No need to measure anything, it's simple geometry. To achieve a 1" offset to the double-track centre-line, at 12 degrees angle, the radius cannot be larger than 45.76".

 

How Peco manage to describe that as 60" is one of life's many mysteries.

 

R = 1 / ( 1-COS(12) )  applies everywhere, including South Devon. :)

 

Martin.

Hi Martin

That's interesting  

Is it some kind of average radius based on what seems to be a transition curve rather than a tangential curve between the switch rail and the crossing (which I think for Peco large radius turnouts is about 10 deg.)?  However, the nominal 36" radius of other turnouts such as SMP's isn't much more convincing. I think the habit of quoting model railway pointwork as radii rather than crossing angles must have come out of the habits of the tinplate world where curves were (and are for Setrack) tangential. It is interesting to compare the quoted radii of Peco's 83 line turnouts defined by frog number (as the NMRA have always done) with those for Streamline.

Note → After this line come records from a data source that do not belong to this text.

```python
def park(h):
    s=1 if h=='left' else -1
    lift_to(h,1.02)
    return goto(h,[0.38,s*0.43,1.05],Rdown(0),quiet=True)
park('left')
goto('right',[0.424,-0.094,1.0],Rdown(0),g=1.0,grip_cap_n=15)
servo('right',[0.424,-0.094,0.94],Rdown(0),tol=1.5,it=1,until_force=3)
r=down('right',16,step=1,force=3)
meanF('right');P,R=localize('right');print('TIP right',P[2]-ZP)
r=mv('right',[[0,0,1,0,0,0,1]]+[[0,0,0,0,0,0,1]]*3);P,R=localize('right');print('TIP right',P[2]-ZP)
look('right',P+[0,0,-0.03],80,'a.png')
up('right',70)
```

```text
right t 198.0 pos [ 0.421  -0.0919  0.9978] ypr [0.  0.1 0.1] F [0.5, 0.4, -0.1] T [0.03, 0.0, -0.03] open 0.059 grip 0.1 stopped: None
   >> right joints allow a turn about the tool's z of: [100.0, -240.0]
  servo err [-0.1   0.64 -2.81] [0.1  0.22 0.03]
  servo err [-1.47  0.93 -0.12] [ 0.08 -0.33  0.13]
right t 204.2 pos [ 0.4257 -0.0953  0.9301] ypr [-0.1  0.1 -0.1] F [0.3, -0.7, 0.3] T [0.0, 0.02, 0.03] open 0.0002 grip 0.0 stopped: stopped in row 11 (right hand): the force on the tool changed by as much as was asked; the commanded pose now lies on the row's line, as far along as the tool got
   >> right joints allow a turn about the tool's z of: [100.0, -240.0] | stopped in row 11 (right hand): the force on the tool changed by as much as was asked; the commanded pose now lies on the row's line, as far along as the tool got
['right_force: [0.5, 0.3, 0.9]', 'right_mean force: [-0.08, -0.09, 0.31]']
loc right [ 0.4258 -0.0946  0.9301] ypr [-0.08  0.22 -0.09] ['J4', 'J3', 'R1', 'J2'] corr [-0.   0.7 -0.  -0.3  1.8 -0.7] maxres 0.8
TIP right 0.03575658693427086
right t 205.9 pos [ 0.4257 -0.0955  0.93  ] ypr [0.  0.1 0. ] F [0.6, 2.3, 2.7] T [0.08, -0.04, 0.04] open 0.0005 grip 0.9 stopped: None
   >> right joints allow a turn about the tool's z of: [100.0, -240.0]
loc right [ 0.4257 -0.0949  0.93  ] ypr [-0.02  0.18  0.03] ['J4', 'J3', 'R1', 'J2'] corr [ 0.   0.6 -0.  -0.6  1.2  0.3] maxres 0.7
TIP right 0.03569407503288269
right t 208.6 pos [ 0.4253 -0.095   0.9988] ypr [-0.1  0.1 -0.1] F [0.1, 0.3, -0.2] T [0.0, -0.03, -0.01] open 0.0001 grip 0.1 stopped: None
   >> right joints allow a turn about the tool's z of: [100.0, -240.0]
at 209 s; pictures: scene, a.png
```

Something I have been wondering about is how much difference the Anglo American PW practice of basing the crossing number on an equilateral triangle rather than the tangent of a right angle triangle makes at these large crossing angles. It means that you can't just derive the equivalent crossing number of say a Tan 0.13 crossing by taking the reciprocal but what, for example, does a 12deg. crossing angle (Peco Streamline small and medium) equate to as a crossing angle?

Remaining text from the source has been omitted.